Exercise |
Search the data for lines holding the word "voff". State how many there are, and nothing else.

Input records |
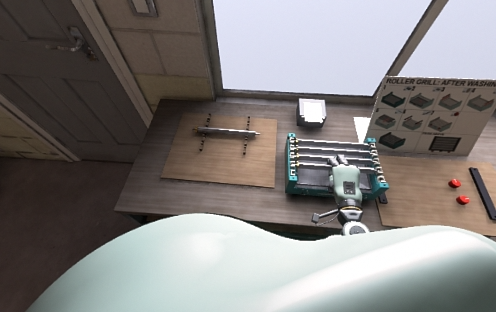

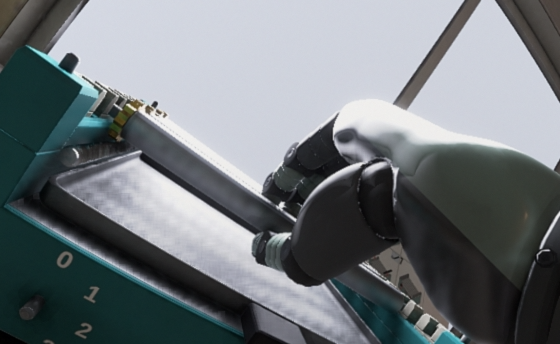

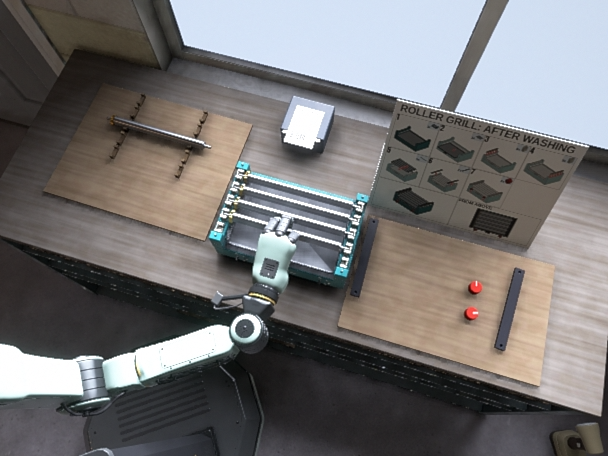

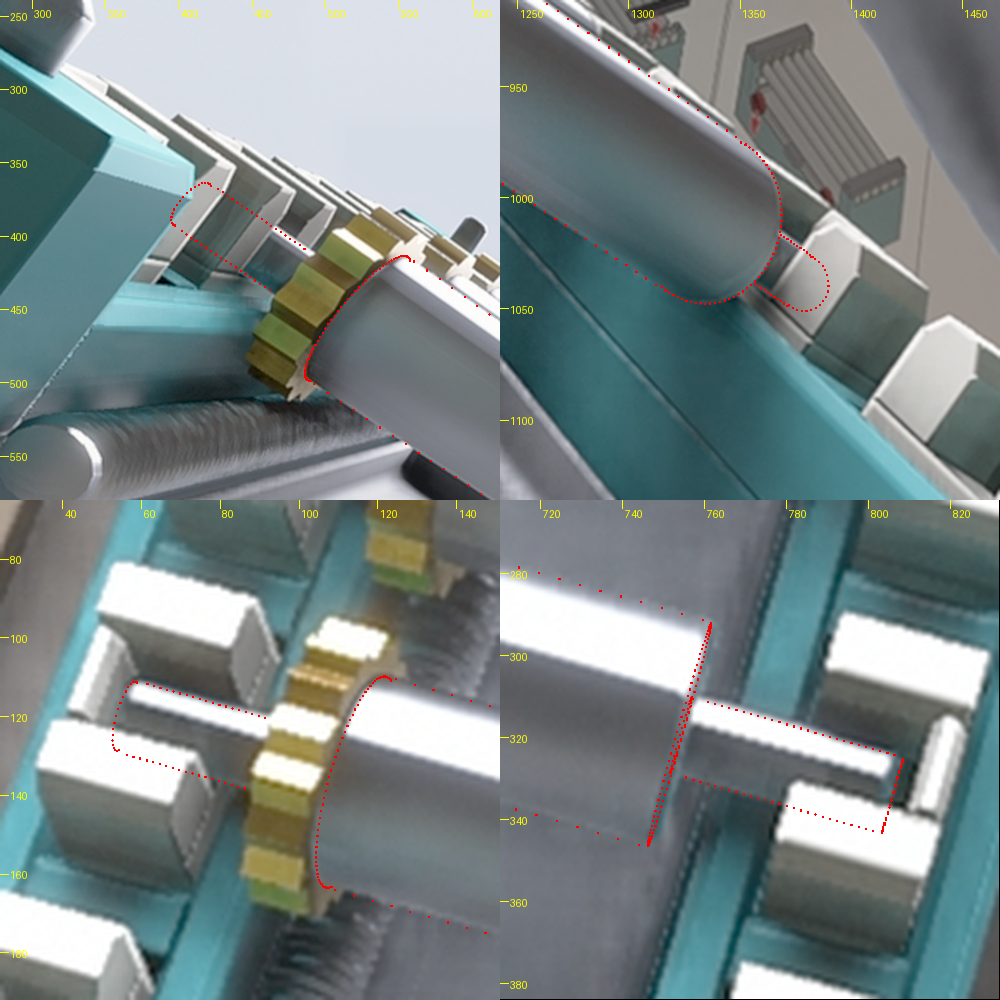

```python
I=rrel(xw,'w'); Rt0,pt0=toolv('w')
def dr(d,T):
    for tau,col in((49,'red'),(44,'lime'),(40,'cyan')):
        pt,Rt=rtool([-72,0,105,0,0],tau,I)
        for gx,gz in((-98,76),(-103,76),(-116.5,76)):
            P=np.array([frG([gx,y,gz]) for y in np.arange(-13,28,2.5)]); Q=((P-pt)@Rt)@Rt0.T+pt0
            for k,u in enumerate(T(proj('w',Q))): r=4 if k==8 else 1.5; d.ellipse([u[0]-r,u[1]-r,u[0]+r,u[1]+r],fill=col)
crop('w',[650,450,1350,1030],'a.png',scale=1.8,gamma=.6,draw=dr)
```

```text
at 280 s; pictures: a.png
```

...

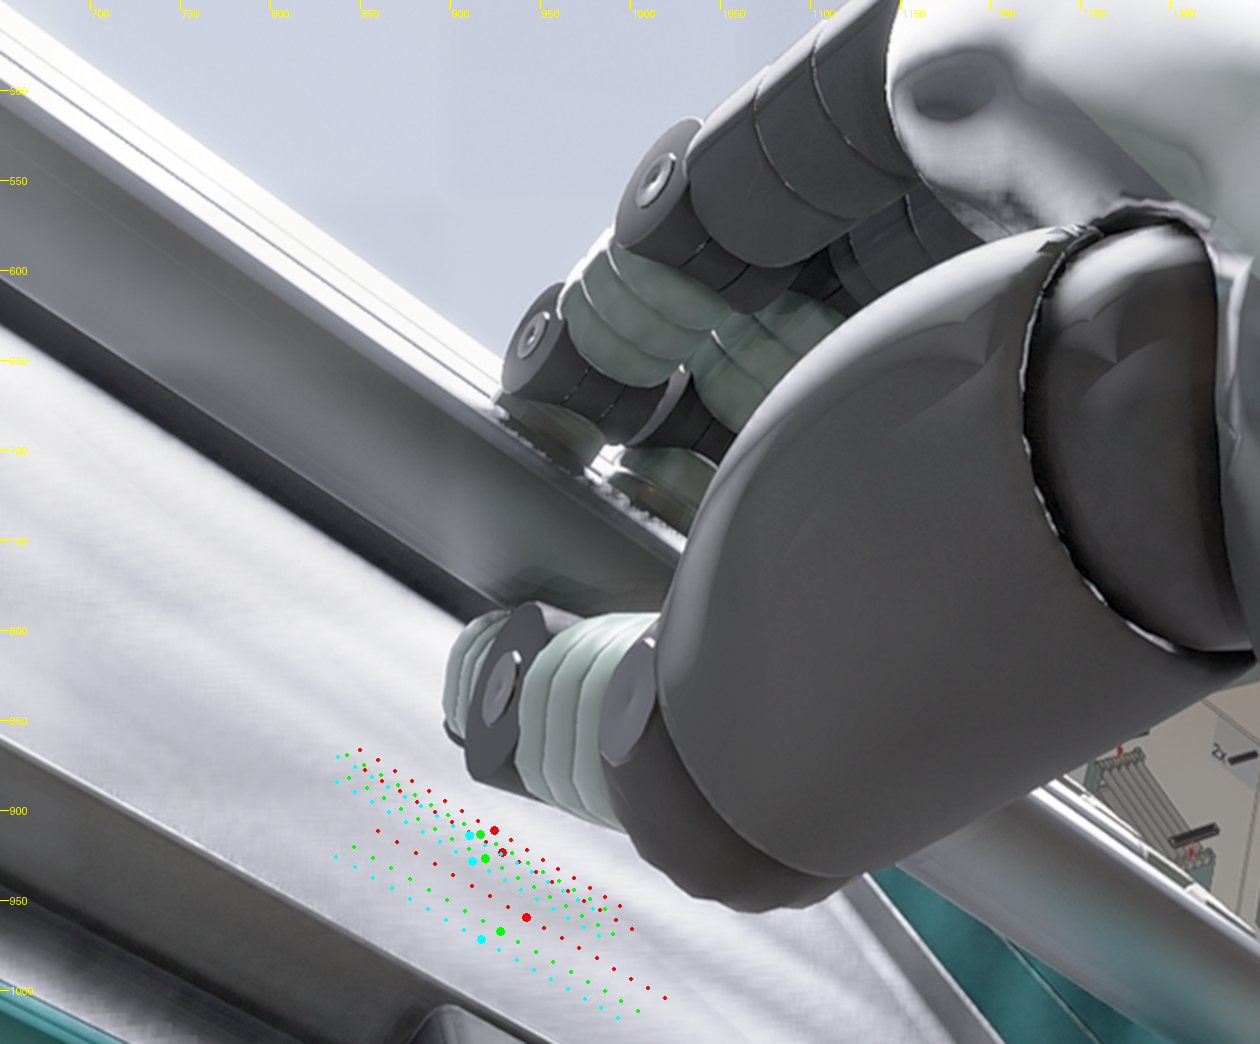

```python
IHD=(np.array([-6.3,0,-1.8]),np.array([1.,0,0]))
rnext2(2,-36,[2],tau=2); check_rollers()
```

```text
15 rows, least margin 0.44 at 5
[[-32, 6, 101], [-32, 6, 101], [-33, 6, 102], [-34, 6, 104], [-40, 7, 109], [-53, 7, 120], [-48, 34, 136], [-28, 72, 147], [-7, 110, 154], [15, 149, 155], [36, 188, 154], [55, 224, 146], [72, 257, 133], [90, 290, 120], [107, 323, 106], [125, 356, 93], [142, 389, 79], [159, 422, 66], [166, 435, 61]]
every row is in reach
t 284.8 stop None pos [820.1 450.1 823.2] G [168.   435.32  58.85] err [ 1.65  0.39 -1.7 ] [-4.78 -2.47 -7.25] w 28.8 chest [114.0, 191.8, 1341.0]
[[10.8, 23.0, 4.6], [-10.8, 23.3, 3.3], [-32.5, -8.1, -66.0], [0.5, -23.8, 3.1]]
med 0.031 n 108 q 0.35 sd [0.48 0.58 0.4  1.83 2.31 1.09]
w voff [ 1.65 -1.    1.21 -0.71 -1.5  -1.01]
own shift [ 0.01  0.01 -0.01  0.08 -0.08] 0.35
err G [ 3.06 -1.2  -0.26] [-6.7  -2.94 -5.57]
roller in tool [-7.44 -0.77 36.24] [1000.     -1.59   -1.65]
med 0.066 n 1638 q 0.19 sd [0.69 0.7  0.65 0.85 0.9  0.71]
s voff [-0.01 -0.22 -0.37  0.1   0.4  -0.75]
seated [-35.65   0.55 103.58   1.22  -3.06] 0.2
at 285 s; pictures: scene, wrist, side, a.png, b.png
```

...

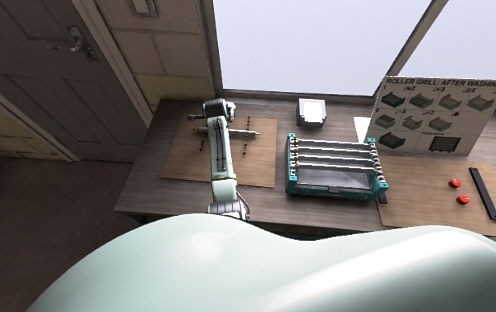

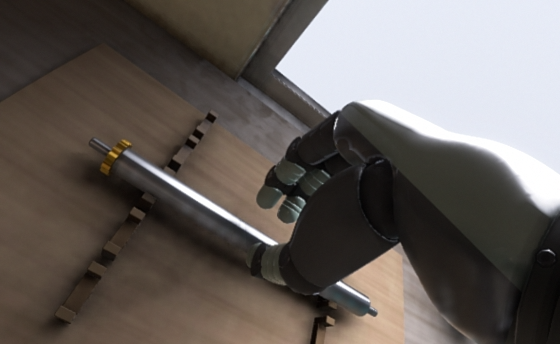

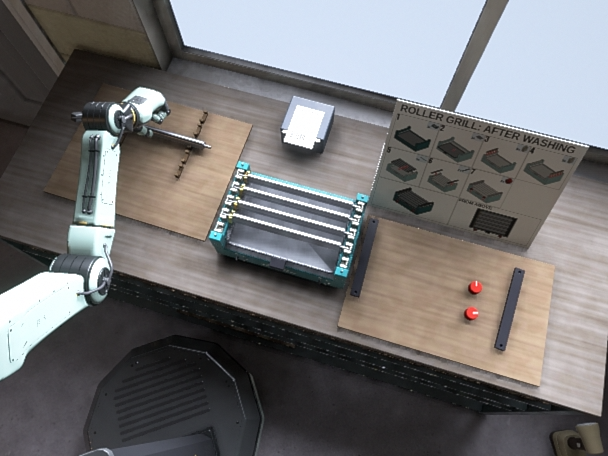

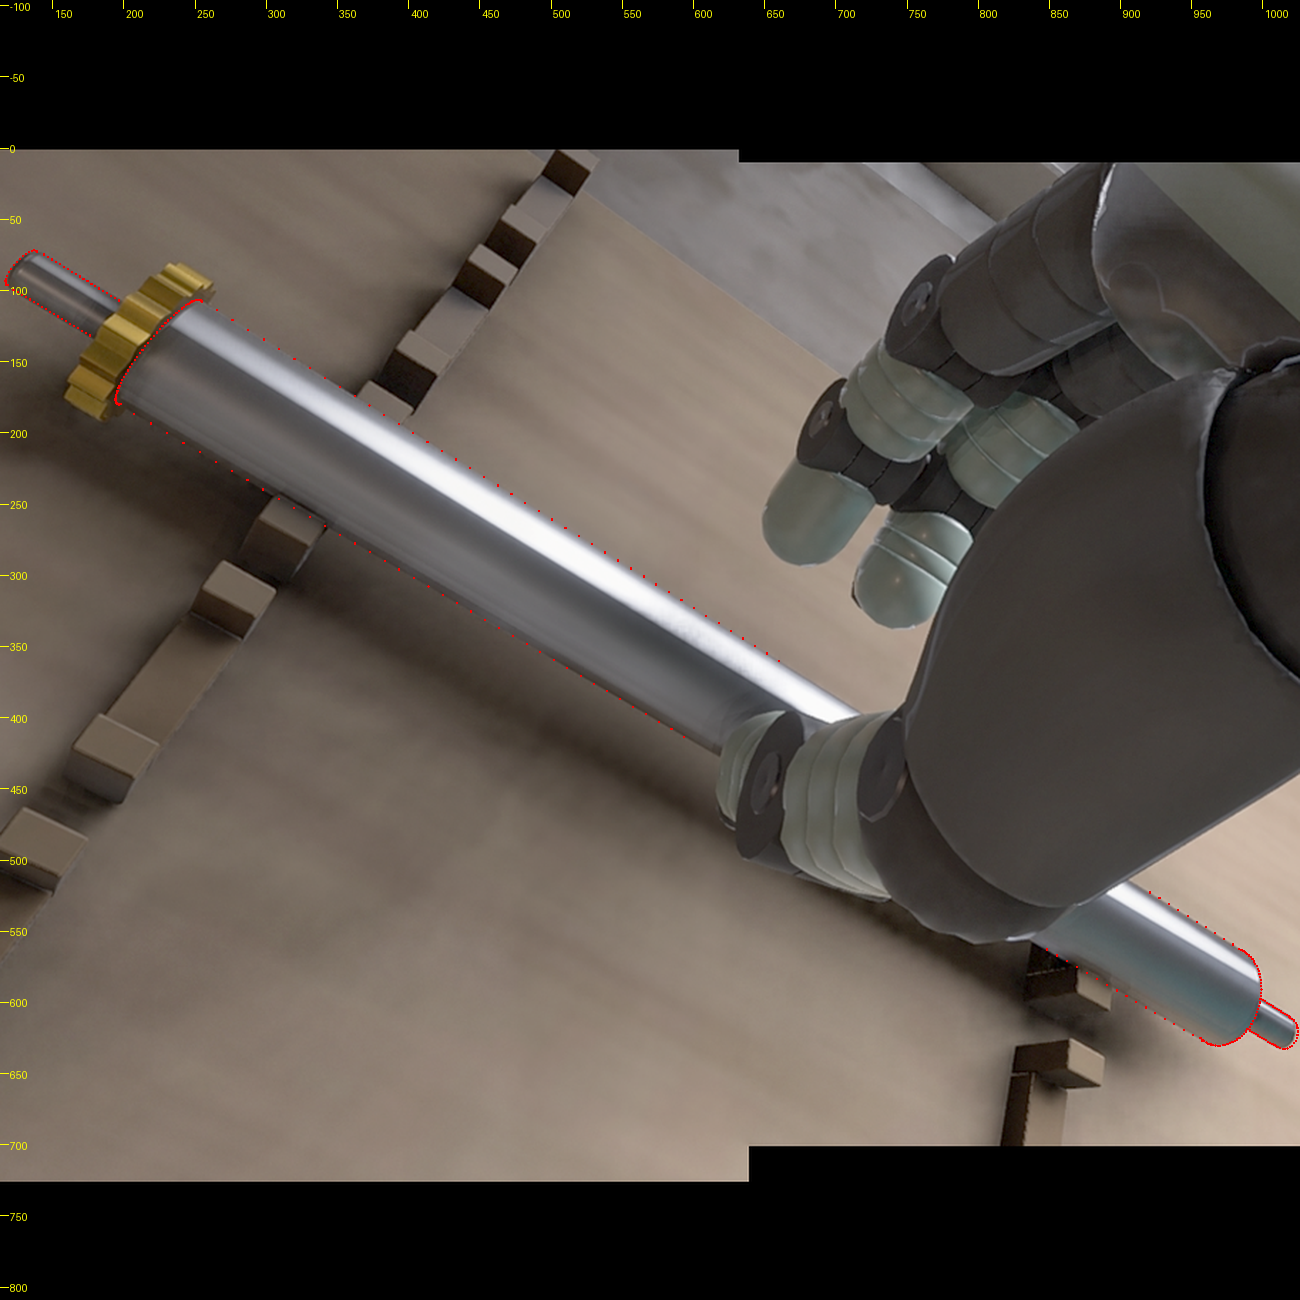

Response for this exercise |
2